Trend Following - Moving Average Crossover
17 Sep 2021 |python The basic idea is:
- Long: if the close price is above the $N$-day moving average.
- Short: if the close price is below the $N$-day moving average.
A problem with the outline above is that single-day stock prices can be noisy. It's possible that the market may not have a clear trend so the price is constantly fluctuating above and below the $N$-day moving average. To reduce noise, we can use the $N$ and $M$-day moving averages ($N > M > 1$). The idea is,
- Long: if the $M$-day moving average crosses above the $N$-day moving average.
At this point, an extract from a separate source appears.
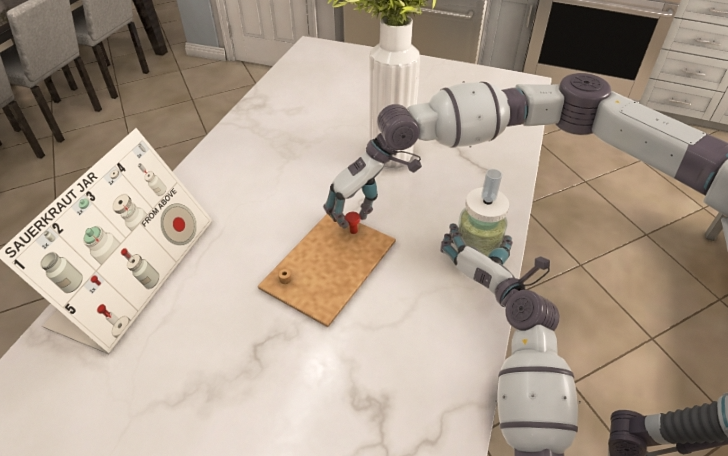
- Short: if the $M$-day moving average crosses below the $N$-day moving average.
I considered 50 and 200 day moving averages.
For historical data, I used the SPDR S&P 500 Trust ETF (a.k.a. SPY) between Jan 2010 - Sep 2021. This is one of the most popular funds which aims to track the S&P 500 Index.
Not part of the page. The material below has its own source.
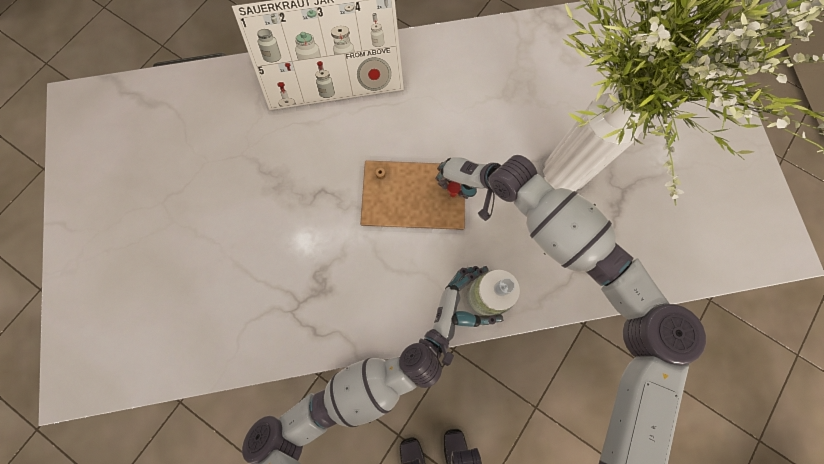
Simple Moving Average (SMA)
The most basic moving average is the Simple Moving Average (SMA). The $N$-day SMA of close prices on day $t$ is given by,
$$ SMA_{t, N} = \frac{1}{N} \sum_{i = 0}^{N-1} C_{t-i} $$
Let's see how a 50 and 200 SMA crossover strategy does.
A potential drawback of SMA is that it assigns equal weighting to all of the days. Why should the oldest data and more recent data be treated equally? We might want to assigns less weight as we move further back in time.
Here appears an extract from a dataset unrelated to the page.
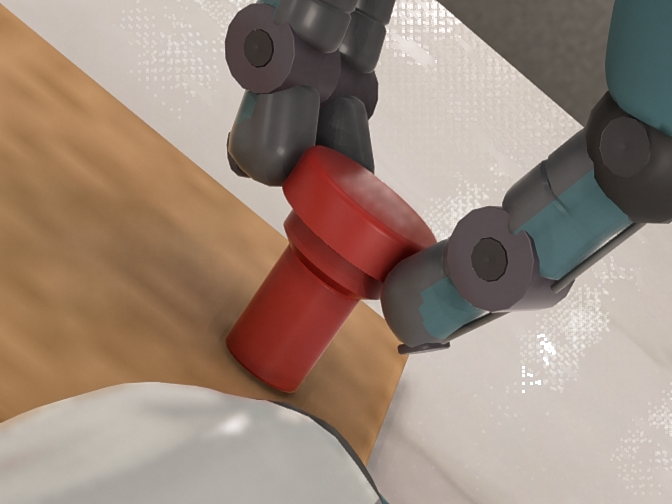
Weighted Moving Average (WMA)
The WMA is an attempt to assign varying weights to data. In this method, the weight of each data point decreases linearly with each day. It is defined,
$$ WMA_{t, N} = \frac{\sum_{i = 0}^{N-1}w_{i} C_{t-i}}{\sum_{i = 0}^{N-1} w_i} \qquad \quad \text{where } \quad w_i = N-i $$
Let's see how a 50 and 200 day WMA crossover strategy does.
Exponential Moving Average (EMA)
The EMA is another way to assign greater weightings to more recent data. It is given by,
$$ EMA_{t, \alpha} = \alpha \times C_{t} - (1 - \alpha) \times EMA_{t-1, \alpha} $$
where $\alpha$ is some constant decay factor. In this method, the weight of each data point exponentially decreases with each day.
Let's see how a 50 and 200 day EMA crossover strategy does.
Double Exponential Moving Average (DEMA)
All of the moving average techniques mentioned above have some non-zero positve lag. A moving average without lag requires using future data points. However, it is possible to approximate a non-lagging moving average. The DEMA uses both single and double EMA components.
$$ DEMA = 2 \times EMA1 - EMA2 $$
where $$ \begin{align*} &EMA1 = N \text{-day EMA of close prices} \ &EMA2 = N \text{-day EMA of EMA1} \end{align*} $$
This is the most elaborate method. Let's see how a 50 and 200 day DEMA crossover strategy does.
Returns
We've seen the generated signals of the moving average methods that have been mentioned. The best way to compare their performance is by considering their cumulative log and relative returns.
Here's a table of each strategy's total return and their average return per year:
| Strategy | Total Return (%) | Average Yearly Return (%) |
|---|---|---|
| SMA | 47.89 | 4.24 |
| WMA | 41.84 | 3.71 |
| EMA | 55.59 | 4.92 |
| DEMA | -1.82 | -0.16 |
From the data, we can see that although DEMA was the most elaborate, it's the worst strategy by a significant margin. SMA and WMA are both relatively similar, but EMA is definitely the best strategy to employ.
I didn't factor in transaction costs into my returns calculations but I suspect that if I had, none of these strategies would have been particularly profitable!
Lastly, all of these strategies are really simple. It's probable that using different lengths of moving averages (as opposed to 50 and 200) would yield better results. Also, mixing and matching different moving averages could also be of use.